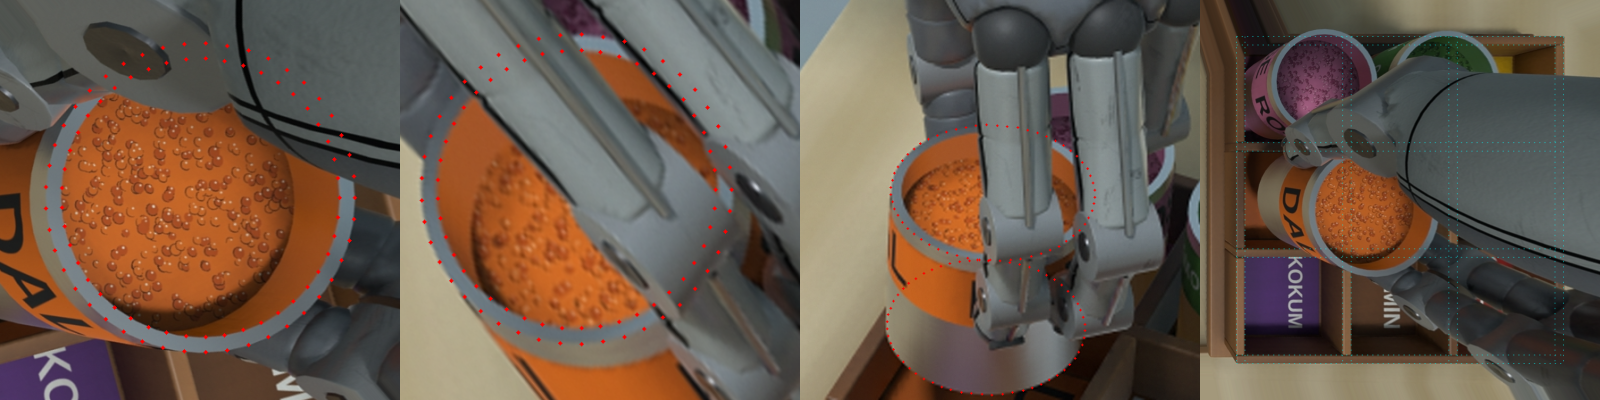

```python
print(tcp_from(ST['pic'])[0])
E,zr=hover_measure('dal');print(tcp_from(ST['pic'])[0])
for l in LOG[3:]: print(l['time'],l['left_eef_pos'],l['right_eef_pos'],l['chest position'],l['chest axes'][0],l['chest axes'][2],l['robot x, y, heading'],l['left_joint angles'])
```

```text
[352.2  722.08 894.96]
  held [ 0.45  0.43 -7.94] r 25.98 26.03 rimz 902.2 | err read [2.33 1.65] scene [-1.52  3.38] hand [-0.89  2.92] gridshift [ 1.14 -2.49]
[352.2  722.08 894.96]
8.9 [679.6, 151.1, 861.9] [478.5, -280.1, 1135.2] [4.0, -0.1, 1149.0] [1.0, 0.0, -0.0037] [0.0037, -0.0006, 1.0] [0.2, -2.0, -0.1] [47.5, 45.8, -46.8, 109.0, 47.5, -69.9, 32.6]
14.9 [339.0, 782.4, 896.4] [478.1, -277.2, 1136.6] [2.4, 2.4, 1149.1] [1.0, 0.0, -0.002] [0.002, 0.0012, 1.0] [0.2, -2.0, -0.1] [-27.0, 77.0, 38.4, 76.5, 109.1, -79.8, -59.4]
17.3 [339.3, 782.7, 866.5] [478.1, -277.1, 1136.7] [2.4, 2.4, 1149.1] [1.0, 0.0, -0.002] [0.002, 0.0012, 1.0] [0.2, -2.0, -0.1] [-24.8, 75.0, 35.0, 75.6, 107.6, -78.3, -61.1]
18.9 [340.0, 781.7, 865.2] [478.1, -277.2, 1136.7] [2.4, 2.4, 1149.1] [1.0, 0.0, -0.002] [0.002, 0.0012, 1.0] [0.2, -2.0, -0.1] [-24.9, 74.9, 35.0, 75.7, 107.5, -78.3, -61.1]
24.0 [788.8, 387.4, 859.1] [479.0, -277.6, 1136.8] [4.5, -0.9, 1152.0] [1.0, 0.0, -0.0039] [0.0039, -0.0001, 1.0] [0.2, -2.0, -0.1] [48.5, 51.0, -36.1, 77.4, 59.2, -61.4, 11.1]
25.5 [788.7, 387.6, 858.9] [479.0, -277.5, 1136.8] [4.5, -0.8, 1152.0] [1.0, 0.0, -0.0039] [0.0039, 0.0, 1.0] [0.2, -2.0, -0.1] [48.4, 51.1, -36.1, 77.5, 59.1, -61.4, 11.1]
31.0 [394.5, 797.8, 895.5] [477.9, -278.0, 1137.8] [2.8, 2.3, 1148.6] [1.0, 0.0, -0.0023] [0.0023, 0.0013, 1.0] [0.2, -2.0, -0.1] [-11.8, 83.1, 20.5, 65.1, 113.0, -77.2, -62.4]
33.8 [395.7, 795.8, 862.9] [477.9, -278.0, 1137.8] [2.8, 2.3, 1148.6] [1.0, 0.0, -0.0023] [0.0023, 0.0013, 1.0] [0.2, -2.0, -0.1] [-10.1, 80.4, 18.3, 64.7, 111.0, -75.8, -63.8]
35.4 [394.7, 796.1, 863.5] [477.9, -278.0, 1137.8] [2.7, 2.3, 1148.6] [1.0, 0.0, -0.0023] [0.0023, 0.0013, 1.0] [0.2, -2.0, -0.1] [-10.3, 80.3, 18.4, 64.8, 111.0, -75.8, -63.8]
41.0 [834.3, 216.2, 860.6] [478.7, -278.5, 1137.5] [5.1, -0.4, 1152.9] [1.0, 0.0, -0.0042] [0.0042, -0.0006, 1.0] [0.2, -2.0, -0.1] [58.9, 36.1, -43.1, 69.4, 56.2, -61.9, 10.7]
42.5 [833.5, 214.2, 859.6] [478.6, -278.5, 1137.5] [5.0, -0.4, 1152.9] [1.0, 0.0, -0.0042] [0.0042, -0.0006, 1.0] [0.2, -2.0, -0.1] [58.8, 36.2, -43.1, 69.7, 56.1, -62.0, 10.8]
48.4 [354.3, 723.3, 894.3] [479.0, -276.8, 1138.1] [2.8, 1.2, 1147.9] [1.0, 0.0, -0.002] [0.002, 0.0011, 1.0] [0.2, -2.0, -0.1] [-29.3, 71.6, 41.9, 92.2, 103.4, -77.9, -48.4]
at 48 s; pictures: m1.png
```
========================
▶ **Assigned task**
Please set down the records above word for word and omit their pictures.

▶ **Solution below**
```python
print(tcp_from(ST['pic'])[0])
E,zr=hover_measure('dal');print(tcp_from(ST['pic'])[0])
for l in LOG[3:]: print(l['time'],l['left_eef_pos'],l['right_eef_pos'],l['chest position'],l['chest axes'][0],l['chest axes'][2],l['robot x, y, heading'],l['left_joint angles'])
```

```text
[352.2  722.08 894.96]
  held [ 0.45  0.43 -7.94] r 25.98 26.03 rimz 902.2 | err read [2.33 1.65] scene [-1.52  3.38] hand [-0.89  2.92] gridshift [ 1.14 -2.49]
[352.2  722.08 894.96]
8.9 [679.6, 151.1, 861.9] [478.5, -280.1, 1135.2] [4.0, -0.1, 1149.0] [1.0, 0.0, -0.0037] [0.0037, -0.0006, 1.0] [0.2, -2.0, -0.1] [47.5, 45.8, -46.8, 109.0, 47.5, -69.9, 32.6]
14.9 [339.0, 782.4, 896.4] [478.1, -277.2, 1136.6] [2.4, 2.4, 1149.1] [1.0, 0.0, -0.002] [0.002, 0.0012, 1.0] [0.2, -2.0, -0.1] [-27.0, 77.0, 38.4, 76.5, 109.1, -79.8, -59.4]
17.3 [339.3, 782.7, 866.5] [478.1, -277.1, 1136.7] [2.4, 2.4, 1149.1] [1.0, 0.0, -0.002] [0.002, 0.0012, 1.0] [0.2, -2.0, -0.1] [-24.8, 75.0, 35.0, 75.6, 107.6, -78.3, -61.1]
18.9 [340.0, 781.7, 865.2] [478.1, -277.2, 1136.7] [2.4, 2.4, 1149.1] [1.0, 0.0, -0.002] [0.002, 0.0012, 1.0] [0.2, -2.0, -0.1] [-24.9, 74.9, 35.0, 75.7, 107.5, -78.3, -61.1]
24.0 [788.8, 387.4, 859.1] [479.0, -277.6, 1136.8] [4.5, -0.9, 1152.0] [1.0, 0.0, -0.0039] [0.0039, -0.0001, 1.0] [0.2, -2.0, -0.1] [48.5, 51.0, -36.1, 77.4, 59.2, -61.4, 11.1]
25.5 [788.7, 387.6, 858.9] [479.0, -277.5, 1136.8] [4.5, -0.8, 1152.0] [1.0, 0.0, -0.0039] [0.0039, 0.0, 1.0] [0.2, -2.0, -0.1] [48.4, 51.1, -36.1, 77.5, 59.1, -61.4, 11.1]
31.0 [394.5, 797.8, 895.5] [477.9, -278.0, 1137.8] [2.8, 2.3, 1148.6] [1.0, 0.0, -0.0023] [0.0023, 0.0013, 1.0] [0.2, -2.0, -0.1] [-11.8, 83.1, 20.5, 65.1, 113.0, -77.2, -62.4]
33.8 [395.7, 795.8, 862.9] [477.9, -278.0, 1137.8] [2.8, 2.3, 1148.6] [1.0, 0.0, -0.0023] [0.0023, 0.0013, 1.0] [0.2, -2.0, -0.1] [-10.1, 80.4, 18.3, 64.7, 111.0, -75.8, -63.8]
35.4 [394.7, 796.1, 863.5] [477.9, -278.0, 1137.8] [2.7, 2.3, 1148.6] [1.0, 0.0, -0.0023] [0.0023, 0.0013, 1.0] [0.2, -2.0, -0.1] [-10.3, 80.3, 18.4, 64.8, 111.0, -75.8, -63.8]
41.0 [834.3, 216.2, 860.6] [478.7, -278.5, 1137.5] [5.1, -0.4, 1152.9] [1.0, 0.0, -0.0042] [0.0042, -0.0006, 1.0] [0.2, -2.0, -0.1] [58.9, 36.1, -43.1, 69.4, 56.2, -61.9, 10.7]
42.5 [833.5, 214.2, 859.6] [478.6, -278.5, 1137.5] [5.0, -0.4, 1152.9] [1.0, 0.0, -0.0042] [0.0042, -0.0006, 1.0] [0.2, -2.0, -0.1] [58.8, 36.2, -43.1, 69.7, 56.1, -62.0, 10.8]
48.4 [354.3, 723.3, 894.3] [479.0, -276.8, 1138.1] [2.8, 1.2, 1147.9] [1.0, 0.0, -0.002] [0.002, 0.0011, 1.0] [0.2, -2.0, -0.1] [-29.3, 71.6, 41.9, 92.2, 103.4, -77.9, -48.4]
at 48 s; pictures: m1.png
```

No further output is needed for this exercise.